故大江寛人牧師著、「そこんとこよろしく」を全掲載
大好きな祖母が福音を聞かずに死にました。祖母が天国へ行ったのでなければ、私だけ天国へ行くのはいやなのですが。
キリストの救いを受けた者は天国へ、その他の者は他のところへ、と原則が定められていますが、個々人について、私たちは判断できません。ただ神さまの憐れみを祈るのみです。
イエスさまがラザロのお話をされたとき、「彼らまでこんな苦しみの場所に来ることのないように」(ルカによる福音書 16章28節)とラザロが願った、と語られました。すでに亡くなられた方々は、今どこにいるにせよ、この世で共に生きた愛する人が楽しい幸せな未来へと進んでいくことを願っている。そのことだけは間違いありません。もし彼らが地獄へ行っているとしたら、なおさらのこと、私たちの救いを望んでおられます。私たちがイエスを信じて天国へ行くことが、何よりの供養になるのです。

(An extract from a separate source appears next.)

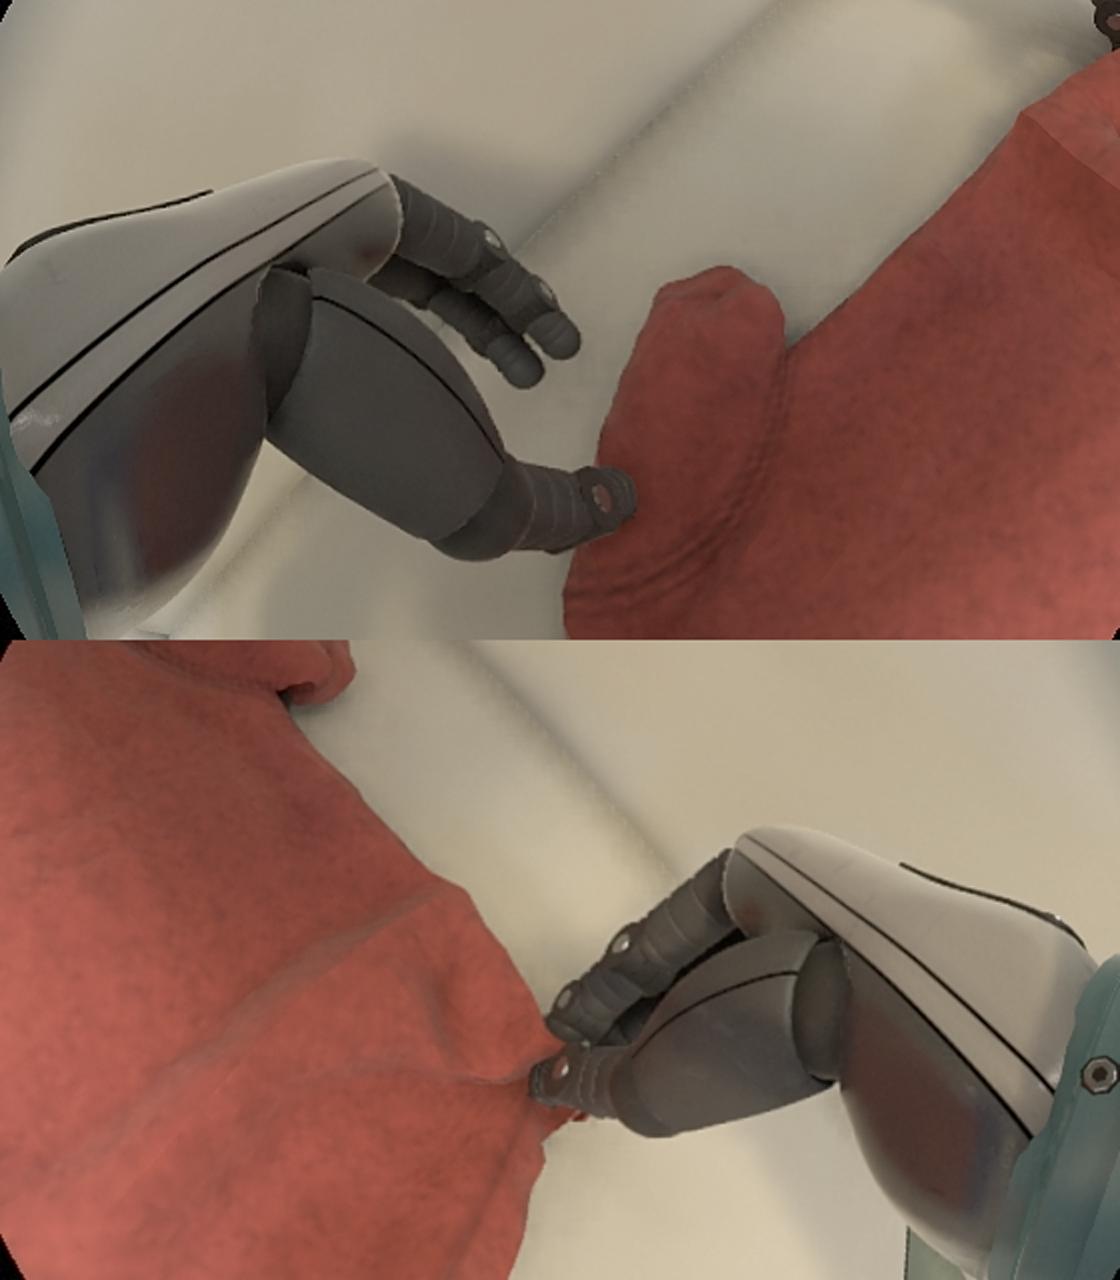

あなたが自身の存在について考えてごらんなさい。あなたはご両親の愛と涙と汗の結晶です。そのご両親も祖父母の苦労の実です。その祖父母にもご両親がおられたわけです。何十代にもわたって人々が営々と命を育み、いとおしんでこられたのは、あなたを今日ここに生かすためだった、と言うことができます。

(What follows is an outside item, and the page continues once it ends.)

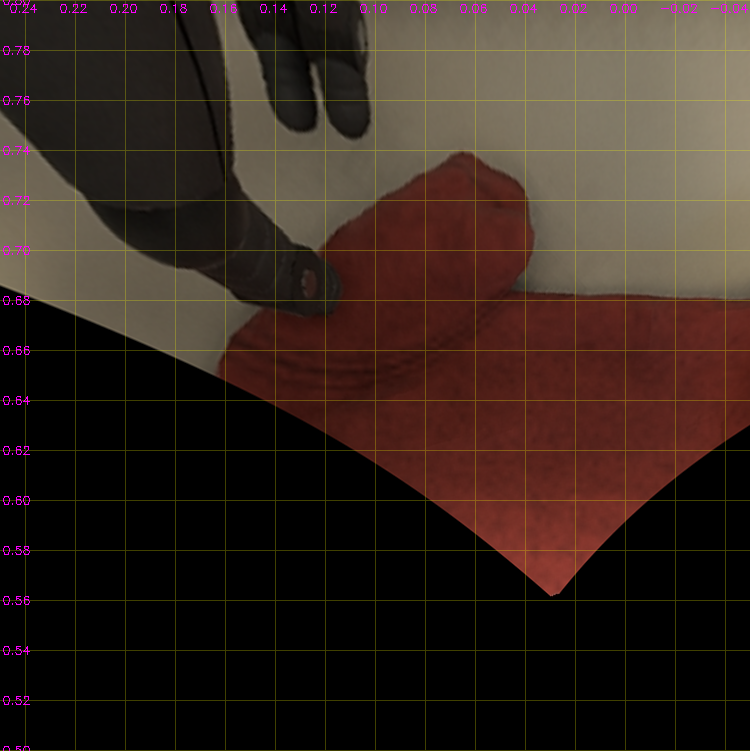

彼らの労苦は、あなたに本当の意味において、幸福になってもらうためだったのです。ですから、あなたには、幸福にならなければならない義務があります。この世だけでなく、神さまの御許(みもと)でも、幸せに生き続けなければなりません。そうなったとき、たとえ福音を聞いていなくても、あなたのご先祖さまたちの生涯は報われます。彼らの営みには意味があったのですから。イエスさまはそんな形で憐れみを表わされるのではないでしょうか。